RFR(XXS): 8165014: Unaligned unsafe access should throw InternalError on Solaris

Doerr, Martin martin.doerr at sap.com
Thu Sep 1 12:28:41 UTC 2016


Hi John,

thank you very much for the detailed background information.

I agree with that it is illegal to run such code on platforms which don't support unaligned accesses.
Unsafe provides a way to figure out if it's legal:
    /**
     * @return Returns true if this platform is capable of performing
     * accesses at addresses which are not aligned for the type of the
     * primitive type being accessed, false otherwise.
     */
    public final boolean unalignedAccess() { return unalignedAccess; }

The check seems to be missing in the test which uses Unsafe this way.

Best regards,
Martin


-----Original Message-----
From: John Rose [mailto:john.r.rose at oracle.com] 
Sent: Donnerstag, 1. September 2016 02:44
To: David Holmes <david.holmes at oracle.com>
Cc: Doerr, Martin <martin.doerr at sap.com>; hotspot-runtime-dev at openjdk.java.net
Subject: Re: RFR(XXS): 8165014: Unaligned unsafe access should throw InternalError on Solaris

On Aug 30, 2016, at 11:18 PM, David Holmes <david.holmes at oracle.com> wrote:
> 
> Hi Martin,
> 
> On 30/08/2016 8:42 PM, Doerr, Martin wrote:
>> Hi,
>> 
>> as discussed in http://mail.openjdk.java.net/pipermail/hotspot-runtime-dev/2016-August/020888.html,
>> the signal handler on Solaris SPARC should throw a java.lang.InternalError when Unsafe accesses unaligned addresses.
>> This is currently broken because the signal handler only accepts BUS_OBJERR which is not sufficient.
>> 
>> Proposed fix:
>> http://cr.openjdk.java.net/~mdoerr/8165014_sparcSIGBUS/webrev.00/
>> 
>> Please review. I will also need a sponsor.
> 
> I can sponsor this for you.
> 
> I was unsure whether we should in fact cater for unaligned accesses, but causing InternalError to be thrown instead of crashing is somewhat cleaner.
> 
> Reviewed.

Yeah, that looks fine.  I don't know about other OS's but Solaris says
that touching a truncated file segment will always produce that error
code, and the trap handler is covering only that case, just to avoid
hiding other bugs in the JVM that might manifest as traps.

(Background:  If you map a file into a direct byte buffer, and then
an external agent truncates the file, Solaris will cause pages not
used by the shortened file to be mapped with no access, so as
to trap attempts to read beyond the last page of the file.  At least,
it used to work this way, when I wrote that code.)

Now that we have unaligned accesses in Unsafe we need to allow
through whatever error codes correspond to alignment failures.

And it's reasonable just to detune the logic; the only cost of that
will be to turn JVM crashes (which are very rare) into InternalErrors
(which will be mysterious in a different way than the crashes),
when the JVM falls over itself some other way, and it happens
to do so in JIT code that is marked as using Unsafe.

I will point out one thing:  If you are getting crashes from Unsafe
code, your first resort is not to ask the JVM to somehow make
it safe again.  Your first resort is to fix the bug that caused you
to hand bad inputs to Unsafe.  For the JVM to turn a crashing
Unsafe operation into an exception of any sort is a special favor.
The JVM is perfectly in its rights to crash if Unsafe is misused.

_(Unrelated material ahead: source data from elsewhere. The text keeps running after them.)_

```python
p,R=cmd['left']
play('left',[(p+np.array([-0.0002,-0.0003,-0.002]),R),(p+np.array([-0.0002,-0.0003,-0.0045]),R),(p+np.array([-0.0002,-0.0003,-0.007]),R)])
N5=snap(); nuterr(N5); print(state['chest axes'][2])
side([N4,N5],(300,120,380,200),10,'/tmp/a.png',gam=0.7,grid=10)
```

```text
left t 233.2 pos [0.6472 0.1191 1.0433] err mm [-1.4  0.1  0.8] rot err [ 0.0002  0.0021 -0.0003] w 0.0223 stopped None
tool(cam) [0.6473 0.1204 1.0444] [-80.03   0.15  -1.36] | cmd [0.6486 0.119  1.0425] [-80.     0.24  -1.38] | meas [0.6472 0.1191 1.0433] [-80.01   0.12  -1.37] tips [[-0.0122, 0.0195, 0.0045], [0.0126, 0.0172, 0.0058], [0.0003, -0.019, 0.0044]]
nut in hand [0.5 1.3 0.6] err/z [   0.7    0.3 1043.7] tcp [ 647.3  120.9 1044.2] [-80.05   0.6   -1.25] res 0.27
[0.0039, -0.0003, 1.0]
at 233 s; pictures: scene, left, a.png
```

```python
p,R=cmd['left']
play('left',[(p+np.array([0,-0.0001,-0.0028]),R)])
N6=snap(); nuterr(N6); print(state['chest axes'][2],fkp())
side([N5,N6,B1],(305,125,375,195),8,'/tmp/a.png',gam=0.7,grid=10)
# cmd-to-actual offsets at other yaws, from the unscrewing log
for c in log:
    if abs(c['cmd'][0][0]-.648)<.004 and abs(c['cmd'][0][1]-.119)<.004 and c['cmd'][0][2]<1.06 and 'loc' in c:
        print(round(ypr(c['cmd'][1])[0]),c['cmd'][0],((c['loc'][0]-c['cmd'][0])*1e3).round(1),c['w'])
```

(More background:  Why not just crash the JVM in all cases?
After all, the user was playing with Unsafe.  Answer:  Yes, we
should not try to turn such programming errors into exceptions,
on the grounds that trying to make Unsafe safe again is a losing
battle.  If you use Unsafe, you had darn well better figure out
yourself how to pre-check the arguments to make them safe.
The case of file truncation is special, in that actions by other
processes, outside the control of the Java code, might cause
the truncation to happen, and we judged that an unavoidable
crash was so bad that an InternalError was warranted.  But
note that we didn't attempt to dress it up as a file-error of
some sort, or to make it a precise exception.  Precise
exceptions for this corner case would have hurt the
performance of all direct byte buffers.)

Finally, I hope we agree that the test is buggy if it is passing
misaligned addresses to aligned Unsafe access routines,
on CPUs that require alignment.  The InternalError is a special
favor to make such a buggy test a little easier to fix or refactor.
But if you pass a null pointer in such a test, you will probably
get a crash, probably not a NPE.  (NPE is not in the contract.)